Josi S. Kilpack (born May 26, 1974) is an American novelist. She has authored 26 books, including a 13 book culinary mystery series. She is the recipient of a Whitney Award from LDStorymakers, a guild for authors who are members of the Church of Jesus Christ of Latter-day Saints (of which she is a member) and has been awarded the Best of State in fiction in the state of Utah.

==Early life and family==
Josi S. Kilpack was born in Salt Lake City, Utah. Her parents are Walt and Marle Schofield. Her father was a principal at Milford High School. She graduated in 1992 from Olympus High School, where she met her husband. She was married to Lee Kilpack on April 1, 1993, in the Salt Lake Temple. The couple have four children. Kilpack is a member of the Church of Jesus Christ of Latter Day Saints and currently lives in Willard, Utah.

==Career==
As of 2016, Kilpack has written 25 novels and one cookbook. She began her first novel in 1998 when she was on bed rest during her third pregnancy. It was accepted for publication in November 1999. Most of her novels highlight the daily lives of Mormons, although she writes for mainstream readers as well, and in a variety of genres. In addition to novels, she has written articles and short stories, and has also done web copywriting.

In 2013 Kilpack collaborated with the Newport Ladies Book Club to create a nine-book series. She worked with authors Annette Lyon, Julie Wright, and Heather Moore. Each book in the series is written from the perspective of a different female character in the larger story line.

Her 12-book culinary mystery series about character Sadie Hoffmiller began when Kilpack submitted the first chapter of the book to a mystery novel competition. After two and a half years of writing, Deseret Book published the first volume and agreed to publish two others in the series.
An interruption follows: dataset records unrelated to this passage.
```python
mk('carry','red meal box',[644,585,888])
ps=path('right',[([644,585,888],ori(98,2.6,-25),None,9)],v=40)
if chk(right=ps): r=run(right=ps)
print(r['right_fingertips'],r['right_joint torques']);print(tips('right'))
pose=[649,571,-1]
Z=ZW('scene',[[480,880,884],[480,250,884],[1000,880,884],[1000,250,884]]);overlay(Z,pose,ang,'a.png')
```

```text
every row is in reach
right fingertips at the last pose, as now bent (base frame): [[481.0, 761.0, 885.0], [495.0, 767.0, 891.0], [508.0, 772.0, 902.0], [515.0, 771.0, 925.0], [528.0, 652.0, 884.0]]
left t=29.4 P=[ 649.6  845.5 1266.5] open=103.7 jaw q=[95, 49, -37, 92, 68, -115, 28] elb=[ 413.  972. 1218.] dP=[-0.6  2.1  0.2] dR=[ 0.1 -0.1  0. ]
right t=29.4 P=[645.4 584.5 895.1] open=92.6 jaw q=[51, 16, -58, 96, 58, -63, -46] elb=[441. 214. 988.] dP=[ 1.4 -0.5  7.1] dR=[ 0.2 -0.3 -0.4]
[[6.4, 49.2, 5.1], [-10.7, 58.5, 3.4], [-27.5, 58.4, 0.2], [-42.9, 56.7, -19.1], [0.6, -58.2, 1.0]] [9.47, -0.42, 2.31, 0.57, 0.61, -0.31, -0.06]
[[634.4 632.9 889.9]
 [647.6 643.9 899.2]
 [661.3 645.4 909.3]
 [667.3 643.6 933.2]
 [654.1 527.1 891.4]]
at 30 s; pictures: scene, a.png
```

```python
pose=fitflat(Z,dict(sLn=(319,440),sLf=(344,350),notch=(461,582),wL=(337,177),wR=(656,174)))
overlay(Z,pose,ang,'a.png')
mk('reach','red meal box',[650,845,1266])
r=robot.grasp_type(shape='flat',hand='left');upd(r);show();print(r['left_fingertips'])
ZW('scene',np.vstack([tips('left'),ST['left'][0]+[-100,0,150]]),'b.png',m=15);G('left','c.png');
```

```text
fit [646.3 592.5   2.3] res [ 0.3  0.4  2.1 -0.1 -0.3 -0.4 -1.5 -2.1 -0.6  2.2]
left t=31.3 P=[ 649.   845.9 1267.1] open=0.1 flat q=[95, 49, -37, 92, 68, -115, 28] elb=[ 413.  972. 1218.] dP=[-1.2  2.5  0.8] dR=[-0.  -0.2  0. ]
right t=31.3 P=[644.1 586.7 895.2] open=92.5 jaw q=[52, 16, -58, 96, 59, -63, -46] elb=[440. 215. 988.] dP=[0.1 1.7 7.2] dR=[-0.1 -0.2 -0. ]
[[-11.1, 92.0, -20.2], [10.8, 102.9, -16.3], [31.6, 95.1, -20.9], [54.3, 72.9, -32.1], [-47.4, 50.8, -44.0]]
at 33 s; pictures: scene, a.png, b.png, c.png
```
The series comprises 12 books, all of which are named after desserts, such as Wedding Cake, Baked Alaska, Banana Split, Rocky Road, and Tres Leche Cupcakes. Each book includes family recipes and recipes that Kilpack has modified.

With the conclusion of the culinary mystery series, Kilpack began writing historical romance novels.

Kilpack is a member of the League of Utah Writers and LDS Story Makers.

==Awards==
Kilpack has been awarded the Whitney Award twice. She won in 2007 in the Mystery/suspense category for her book Sheep's Clothing in 2007. Her book Lemon Tart was a Whitney Finalist in 2009. She also won the Best of State in the fiction category in Utah in 2012. Kilpack was chosen to speak at the "Listen to your Mothers" conference in 2015 and served on the Whitney Awards Committee that same year.

==Selected publications==

===Historical romance===
- Forever and Forever (2016)
- Lord Fenton's Folly (2015)
- A Heart Revealed (2015)

===Culinary mysteries===
- Lemon Tart (2009)
- English Trifle (2009)
- Devil's Food Cake (2010)
- Key Lime Pie (2010)
- Blackberry Crumble (2011)
- Pumpkin Roll (2011)
- Banana Split (2011)
- Tres Leches Cupcakes (2012)
- Baked Alaska (2013)
- Rocky Road (2013)
- Fortune Cookie (2014)
- Wedding Cake (2014)
- "Sadie's Little Black Recipe Book: A Culinary Mystery Cookbook" (2014)

===Women's fiction===
- Daisy (2012)
- Shannon's Hope (2013)
- Tying the Knot (2014)

===Novellas===
- A Timeless Romance Anthology: A Regency Collection (2015)
- Autumn Masquerade (2015)
- A Lady's Favor (2016)
- A Timeless Romance Anthology: Spring Vacation Collection (2017)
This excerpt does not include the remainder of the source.